Трудно отрицать фундаментальное значение социально-экономических факторов (в частности, уровня развития ремесел в монастырях, ставших хранителями знаний, оставшихся от разрушенного мира, а впоследствии — в шумных торговых городах) для рождения экспериментальной науки — систематизированной части знаний, накопленных ремесленниками.
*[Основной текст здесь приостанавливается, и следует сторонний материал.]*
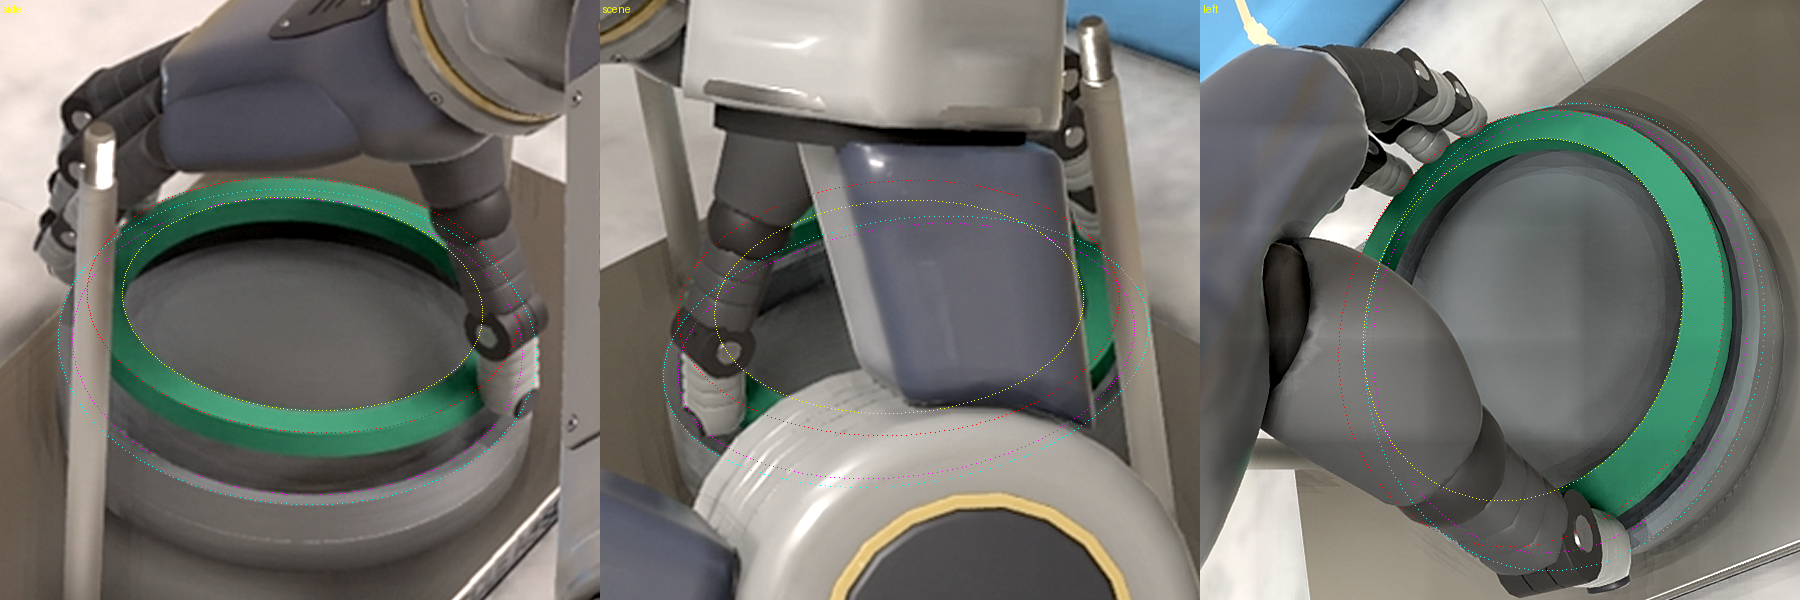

Более того, как показывает сравнительный анализ (типа проведенного Нидэмом[54]), в конце средних веков социальные структуры имели решающее значение. Общество перестало с презрением относиться к классу ремесленников и потенциальных новаторов в технике, как это было в Древней Греции. Более того, интеллектуалы, как и ремесленники, в большинстве своем обрели независимость от властей. Это были свободные предприниматели, ремесленники-новаторы, искавшие покровителей, стремившиеся к новшествам и старавшиеся использовать все предоставляющиеся техническими нововведениями возможности, сколь бы опасными те ни были для социального порядка. С другой стороны, как отмечает Нидэм, в Китае люди науки были официальными лицами, обязанными соблюдать все правила бюрократии. Китайские ученые составляли неотъемлемую часть государственной машины, основное предназначение которой состояло в поддержании закона и порядка. Компас, печатный станок, порох — все эти изобретения, немало способствовавшие подрыву коренных основ средневекового общества и наступлению в Европе новой эры, были открыты намного раньше в Китае, но оказали на общество гораздо более слабое дестабилизирующее действие. В отличие от консервативного китайского общества предприимчивое европейское меркантильное общество оказалось благоприятной средой для стимулирования и поддержания динамического и инновационного роста современной науки на ранних стадиях ее развития.
Однако по крайней мере один вопрос по-прежнему остается без ответа. Мы знаем, что строители машин использовали математические понятия — передаточные отношения шестерен, перемещения различных рабочих частей и геометрию их относительных положений. Но почему математизация не ограничилась машинами? Как возникло понятие естественного движения в образе рационализованной машины? Тот же вопрос можно задать и применительно к часам — одному из триумфов средневекового ремесленного искусства, который вскоре стал задавать ритм жизни в более крупных средневековых городах. Почему часы почти сразу после своего появления стали символом мирового порядка? Возможно, что в последнем вопросе содержится и некоторая доля ответа. Часы — механизм, управляемый рациональностью, которая лежит вне его, планом, которому слепо следуют внутренние детали. Мировые часы — метафора, наводящая на мысль о боге-часовщике, рациональном вседержителе, управляющем природой, послушно выполняющей его указания наподобие робота. По-видимому, на начальном этапе развития современной науки между теологической дискурсивной практикой и теоретической и экспериментальной деятельностью установился своего рода «резонанс», несомненно усиливший и упрочивший претенциозное мнение о том, будто ученые находятся на пути к раскрытию тайны «грандиозной машины Вселенной».
Термином резонанс мы обозначили в данном случае необычайно сложную проблему. Нам отнюдь не хотелось (да мы и не в состоянии) утверждать, будто религиозная дискурсивная практика каким-то образом предопределила рождение теоретической науки или мировоззрения, которое начало развиваться вместе с экспериментальной деятельностью. Используя термин резонанс, т. е. взаимное усиление двух направлений мысли, мы сознательно выбрали выражение, симметричное относительно каждого из них: резонанс отнюдь не предполагает, что первенство и роль пускового механизма выпали на долю теологической дискурсивной практики или «научного мифа».
54
Needham J. Science and Society in East and West.—In: The Grand Titration.— L: Alien & Unwin, 1969.